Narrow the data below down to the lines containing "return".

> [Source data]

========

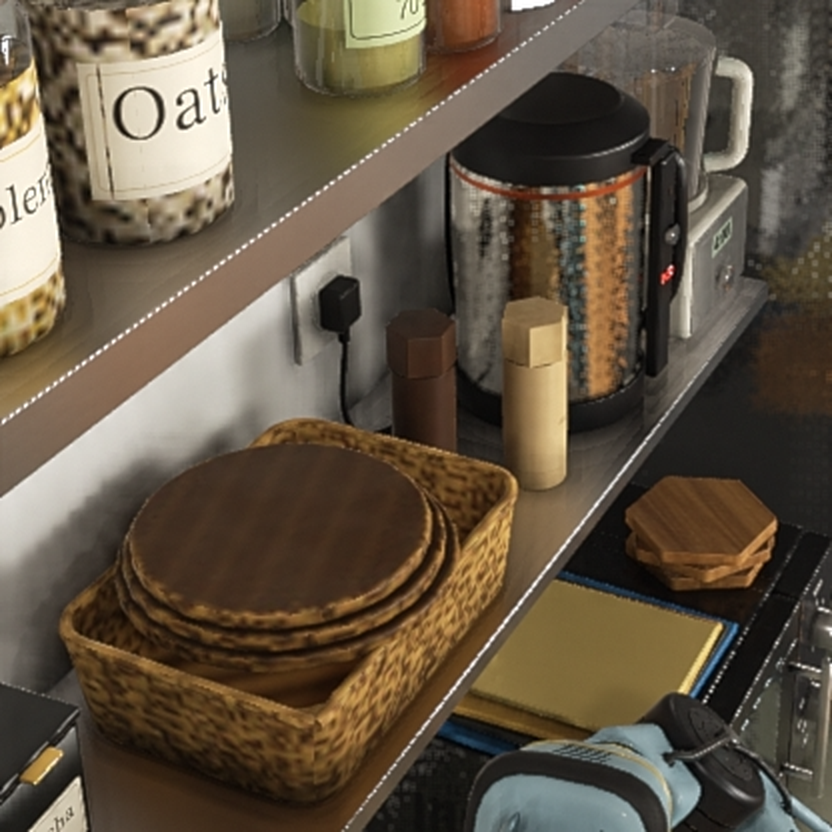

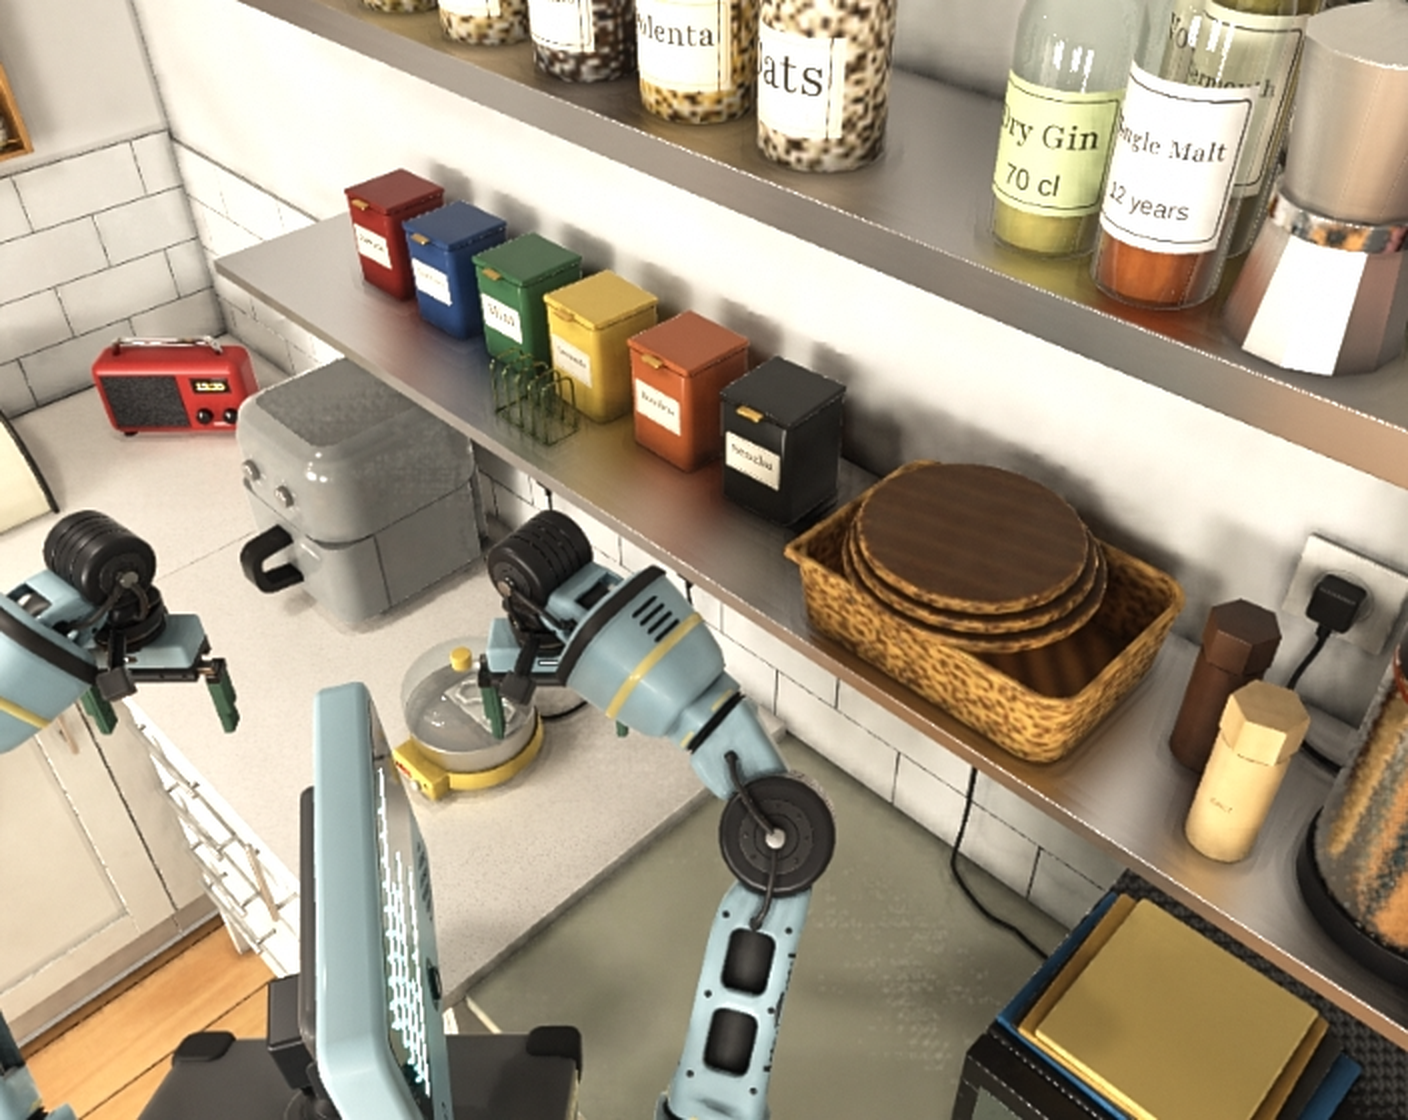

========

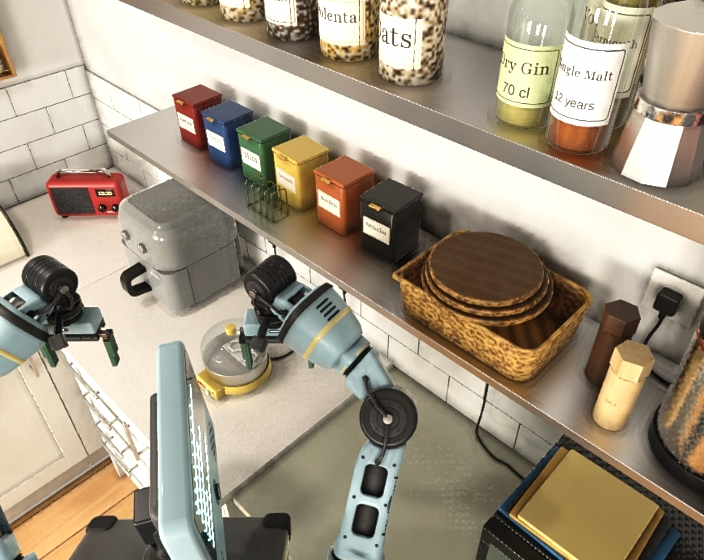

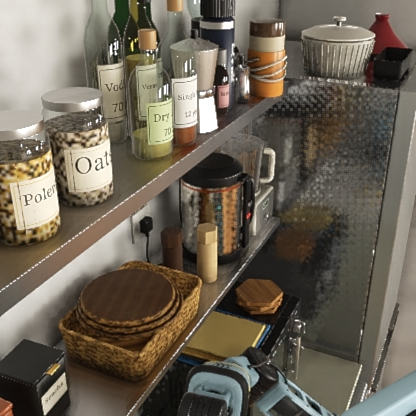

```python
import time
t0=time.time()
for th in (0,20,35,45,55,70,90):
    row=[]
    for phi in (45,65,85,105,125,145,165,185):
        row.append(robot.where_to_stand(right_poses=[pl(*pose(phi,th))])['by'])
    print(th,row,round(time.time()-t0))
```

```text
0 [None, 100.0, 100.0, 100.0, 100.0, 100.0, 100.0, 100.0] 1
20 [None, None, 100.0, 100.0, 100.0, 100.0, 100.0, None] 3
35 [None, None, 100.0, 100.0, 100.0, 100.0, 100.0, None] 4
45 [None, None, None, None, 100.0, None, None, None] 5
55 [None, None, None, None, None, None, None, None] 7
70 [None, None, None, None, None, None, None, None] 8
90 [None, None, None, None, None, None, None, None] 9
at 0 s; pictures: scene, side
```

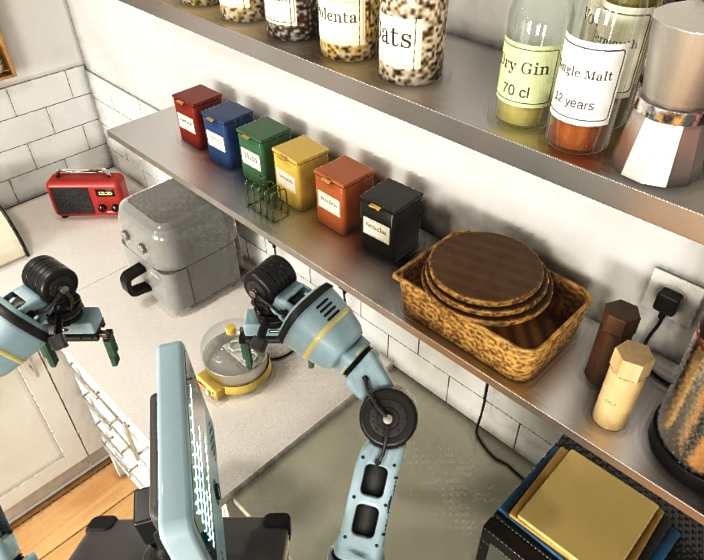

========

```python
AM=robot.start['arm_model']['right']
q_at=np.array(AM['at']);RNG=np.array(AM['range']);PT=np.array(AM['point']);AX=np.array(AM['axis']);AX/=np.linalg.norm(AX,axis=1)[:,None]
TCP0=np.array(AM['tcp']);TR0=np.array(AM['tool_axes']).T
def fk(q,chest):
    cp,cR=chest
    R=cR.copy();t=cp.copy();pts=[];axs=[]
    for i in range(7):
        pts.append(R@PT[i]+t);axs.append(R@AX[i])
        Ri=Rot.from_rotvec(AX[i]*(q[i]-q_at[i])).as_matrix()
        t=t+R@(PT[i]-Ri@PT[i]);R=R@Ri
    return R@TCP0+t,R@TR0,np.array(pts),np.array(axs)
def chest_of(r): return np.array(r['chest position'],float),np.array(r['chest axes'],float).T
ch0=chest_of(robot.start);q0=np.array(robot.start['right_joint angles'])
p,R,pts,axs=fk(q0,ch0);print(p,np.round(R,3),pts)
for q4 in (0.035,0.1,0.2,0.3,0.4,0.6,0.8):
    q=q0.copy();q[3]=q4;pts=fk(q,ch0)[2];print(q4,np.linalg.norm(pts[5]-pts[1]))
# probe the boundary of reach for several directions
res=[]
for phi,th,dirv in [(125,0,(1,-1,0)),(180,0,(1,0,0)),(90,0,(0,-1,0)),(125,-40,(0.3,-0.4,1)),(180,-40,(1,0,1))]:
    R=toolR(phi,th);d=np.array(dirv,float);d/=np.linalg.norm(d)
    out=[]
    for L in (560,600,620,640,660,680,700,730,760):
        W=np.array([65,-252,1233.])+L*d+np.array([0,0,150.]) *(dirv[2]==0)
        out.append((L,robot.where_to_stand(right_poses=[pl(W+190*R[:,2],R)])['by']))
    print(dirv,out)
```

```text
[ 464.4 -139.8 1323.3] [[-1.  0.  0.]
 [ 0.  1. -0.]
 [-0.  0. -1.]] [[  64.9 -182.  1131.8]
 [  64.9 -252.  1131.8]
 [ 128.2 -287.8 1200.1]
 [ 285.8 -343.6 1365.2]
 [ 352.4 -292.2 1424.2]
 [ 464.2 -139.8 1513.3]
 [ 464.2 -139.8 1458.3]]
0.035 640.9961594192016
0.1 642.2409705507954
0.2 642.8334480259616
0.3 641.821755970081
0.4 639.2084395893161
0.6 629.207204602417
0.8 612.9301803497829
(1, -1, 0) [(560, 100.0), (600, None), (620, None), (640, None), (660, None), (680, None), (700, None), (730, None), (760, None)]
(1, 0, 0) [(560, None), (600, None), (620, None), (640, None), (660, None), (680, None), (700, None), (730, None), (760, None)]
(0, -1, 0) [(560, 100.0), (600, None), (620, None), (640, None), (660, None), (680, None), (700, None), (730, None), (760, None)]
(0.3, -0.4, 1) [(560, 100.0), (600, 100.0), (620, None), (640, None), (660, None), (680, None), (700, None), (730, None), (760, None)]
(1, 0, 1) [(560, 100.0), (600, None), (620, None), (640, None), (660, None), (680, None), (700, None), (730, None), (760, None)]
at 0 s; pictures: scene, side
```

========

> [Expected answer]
    return R@TCP0+t,R@TR0,np.array(pts),np.array(axs)
def chest_of(r): return np.array(r['chest position'],float),np.array(r['chest axes'],float).T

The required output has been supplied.